A simple Thank you can make all the difference in a person's day!
Thanks for pointing that out!

blondeairhead
07-20-2003, 06:25 AM
I agree that thank you needs to be used more!!! Even an e-mail saying 'I got the item' would be appreciated some times....ESPECIALLY if its an RAOK!!!! And feedback....it seems people really want it but don't bother to return the favor! As for children, my children are VERY polite....I sure wished more parents taught that value! Great point to bring up!!:) THANK YOU!!!

SaraSmiles
07-20-2003, 06:57 AM
I agree, what has happened to common courtesy. I was 'grilled' at a wedding the other day about what is the deal w/ children in the south saying, thank you, your welcome, Yes ma'am, No sir, etc. The 'ladies' said they found it rude to be called 'Yes Ma'am.' I politely explained my child(who is a 23 paratrooper) was taught that as a common courtesy. Proper etiquette, manners they have just gone out the window.
My father doesnt bother if he doesnt get a 'thank you' r a thank you note, email r letter.
From that wedding, my SO gave a $200 gift, not a thank you verbally r in the mail. This is in CT. I find that very rude.
Still waiting for that 'thank you' note.
I should have started my own vent. :o
Sara :)

Mami2Cute
07-20-2003, 08:23 PM
((HUGS TO EVERYONE))

Atleast we all are in the same boat.. and THANK YOU LADIES that have reminded me that some do say thanks still.

And Moody, I too find it hard to believe when my own children say thanks more then the older people I run into.
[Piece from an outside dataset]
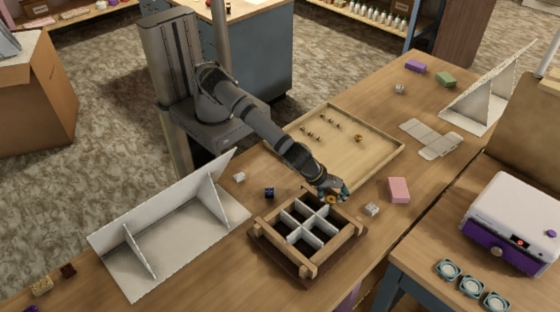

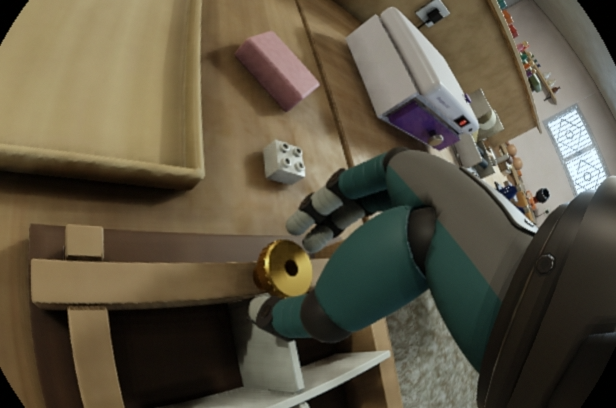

At my SIL birthday party (she is 6) half of the kids, ranged in ages of 6-10, they were rude rude rude! I wanted to tie a few of them up since I somehow seemed to get left with all 20 of them... They were yelling and screaming over who got what piece of cake, how much ice cream, what plate, just everything they could. And there was my 2 y/o saying thank you tons and tons. He gave us all a nice laugh when he was handed his plate (said thank you), was served some cake (thank you again) ice cream (another thank you) and 2 more thank yous when he got his napkin and fork. All the adults were "awwww" about him and saying thanks and I was thinking, 'Did your kids EVER say thanks?'

Thank You is contagious in our home, his little brother who is almost 1, if he doesn't say thank you (what comes out sounding like tay you) then his big brother (the 2 y/o) refuses to give it to him. I have a little helper in teaching manners now i guess, and he even gets me when I forget to tell him thank you, lol

ocvachick
07-20-2003, 08:39 PM
from working in a grocery store for awhile and a thrift store.. all local, i learned how to respect the words "thank you" and "have a nice day" the ones who actually said those 2 lines made my days brighter. Some people just walk by and never say a word, throw money on the counter and walk away.

i try to be as nice as i can be to people until given a reason not to be. more people should be polite and respectful these days.